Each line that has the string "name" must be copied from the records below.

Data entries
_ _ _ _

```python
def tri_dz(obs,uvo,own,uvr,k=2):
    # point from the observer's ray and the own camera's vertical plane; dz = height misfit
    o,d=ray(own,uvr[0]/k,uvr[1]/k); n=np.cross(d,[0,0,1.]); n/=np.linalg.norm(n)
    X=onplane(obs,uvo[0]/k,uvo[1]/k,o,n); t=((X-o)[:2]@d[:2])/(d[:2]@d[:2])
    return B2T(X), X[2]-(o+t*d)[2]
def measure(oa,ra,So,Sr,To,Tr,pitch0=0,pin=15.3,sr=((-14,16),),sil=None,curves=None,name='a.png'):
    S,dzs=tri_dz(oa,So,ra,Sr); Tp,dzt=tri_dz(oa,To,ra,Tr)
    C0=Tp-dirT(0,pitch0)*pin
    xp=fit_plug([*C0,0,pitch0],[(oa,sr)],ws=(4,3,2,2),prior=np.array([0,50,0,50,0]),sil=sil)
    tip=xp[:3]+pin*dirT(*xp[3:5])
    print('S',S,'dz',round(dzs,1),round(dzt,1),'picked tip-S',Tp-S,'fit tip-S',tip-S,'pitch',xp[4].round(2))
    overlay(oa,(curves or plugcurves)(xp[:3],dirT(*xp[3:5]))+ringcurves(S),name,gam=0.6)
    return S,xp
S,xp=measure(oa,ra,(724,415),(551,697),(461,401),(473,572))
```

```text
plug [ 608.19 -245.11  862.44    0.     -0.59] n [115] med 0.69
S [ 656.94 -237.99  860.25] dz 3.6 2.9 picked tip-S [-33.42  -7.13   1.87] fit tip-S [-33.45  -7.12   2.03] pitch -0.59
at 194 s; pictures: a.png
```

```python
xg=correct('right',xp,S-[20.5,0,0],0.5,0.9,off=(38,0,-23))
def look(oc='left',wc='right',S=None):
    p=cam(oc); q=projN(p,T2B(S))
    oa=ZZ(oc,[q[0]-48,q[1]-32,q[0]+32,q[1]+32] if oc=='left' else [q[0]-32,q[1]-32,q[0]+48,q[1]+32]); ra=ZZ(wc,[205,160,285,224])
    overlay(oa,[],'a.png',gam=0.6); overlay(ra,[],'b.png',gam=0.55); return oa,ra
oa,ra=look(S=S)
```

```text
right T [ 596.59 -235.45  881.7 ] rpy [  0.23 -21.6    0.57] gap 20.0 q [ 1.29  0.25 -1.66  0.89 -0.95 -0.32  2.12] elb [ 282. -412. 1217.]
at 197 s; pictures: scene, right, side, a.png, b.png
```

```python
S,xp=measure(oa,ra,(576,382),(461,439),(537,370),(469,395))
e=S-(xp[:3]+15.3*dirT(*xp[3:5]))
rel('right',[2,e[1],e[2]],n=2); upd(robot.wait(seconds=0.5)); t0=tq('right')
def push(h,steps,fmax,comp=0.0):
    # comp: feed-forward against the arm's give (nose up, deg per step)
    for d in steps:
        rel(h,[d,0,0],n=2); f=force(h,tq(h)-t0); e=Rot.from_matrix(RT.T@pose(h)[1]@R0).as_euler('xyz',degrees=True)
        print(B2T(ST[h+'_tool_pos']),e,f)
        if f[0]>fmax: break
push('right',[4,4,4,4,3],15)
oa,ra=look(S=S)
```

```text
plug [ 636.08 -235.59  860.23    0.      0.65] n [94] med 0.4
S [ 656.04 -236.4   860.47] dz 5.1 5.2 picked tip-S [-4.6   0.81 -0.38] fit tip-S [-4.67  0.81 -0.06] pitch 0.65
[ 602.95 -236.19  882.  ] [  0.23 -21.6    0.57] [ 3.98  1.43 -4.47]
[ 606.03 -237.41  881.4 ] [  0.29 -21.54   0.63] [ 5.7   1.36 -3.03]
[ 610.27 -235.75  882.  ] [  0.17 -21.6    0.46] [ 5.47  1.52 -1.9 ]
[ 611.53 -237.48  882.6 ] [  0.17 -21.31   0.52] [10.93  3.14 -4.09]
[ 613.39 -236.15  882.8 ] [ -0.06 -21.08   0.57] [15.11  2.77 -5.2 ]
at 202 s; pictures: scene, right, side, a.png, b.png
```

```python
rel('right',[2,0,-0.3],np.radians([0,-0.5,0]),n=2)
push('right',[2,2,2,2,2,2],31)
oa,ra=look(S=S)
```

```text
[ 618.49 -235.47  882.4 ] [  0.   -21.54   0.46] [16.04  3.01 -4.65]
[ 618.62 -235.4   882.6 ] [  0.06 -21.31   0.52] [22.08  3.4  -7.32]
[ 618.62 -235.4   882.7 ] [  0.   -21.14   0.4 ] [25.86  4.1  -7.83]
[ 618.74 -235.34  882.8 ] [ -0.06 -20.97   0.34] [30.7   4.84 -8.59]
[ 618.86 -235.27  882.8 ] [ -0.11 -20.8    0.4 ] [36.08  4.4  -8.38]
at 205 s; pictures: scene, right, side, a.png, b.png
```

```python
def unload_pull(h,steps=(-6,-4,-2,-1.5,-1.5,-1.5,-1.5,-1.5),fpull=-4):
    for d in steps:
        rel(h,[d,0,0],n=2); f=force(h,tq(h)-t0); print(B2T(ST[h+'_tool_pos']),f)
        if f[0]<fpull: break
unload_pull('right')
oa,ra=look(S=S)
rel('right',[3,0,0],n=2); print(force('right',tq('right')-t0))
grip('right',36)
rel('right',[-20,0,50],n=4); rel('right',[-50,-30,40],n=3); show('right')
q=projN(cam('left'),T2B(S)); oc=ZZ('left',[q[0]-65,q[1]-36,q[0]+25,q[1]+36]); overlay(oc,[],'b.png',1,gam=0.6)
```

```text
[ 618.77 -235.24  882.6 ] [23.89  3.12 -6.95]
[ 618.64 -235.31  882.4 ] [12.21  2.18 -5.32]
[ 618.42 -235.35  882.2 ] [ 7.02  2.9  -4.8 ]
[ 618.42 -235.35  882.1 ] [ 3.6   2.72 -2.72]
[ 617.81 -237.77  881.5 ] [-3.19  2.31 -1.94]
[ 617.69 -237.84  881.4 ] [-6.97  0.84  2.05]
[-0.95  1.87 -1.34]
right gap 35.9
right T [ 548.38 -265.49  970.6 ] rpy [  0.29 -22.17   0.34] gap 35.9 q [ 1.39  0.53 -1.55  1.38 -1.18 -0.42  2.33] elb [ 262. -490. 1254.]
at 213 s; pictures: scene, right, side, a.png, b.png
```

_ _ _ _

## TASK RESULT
def measure(oa,ra,So,Sr,To,Tr,pitch0=0,pin=15.3,sr=((-14,16),),sil=None,curves=None,name='a.png'):
    overlay(oa,(curves or plugcurves)(xp[:3],dirT(*xp[3:5]))+ringcurves(S),name,gam=0.6)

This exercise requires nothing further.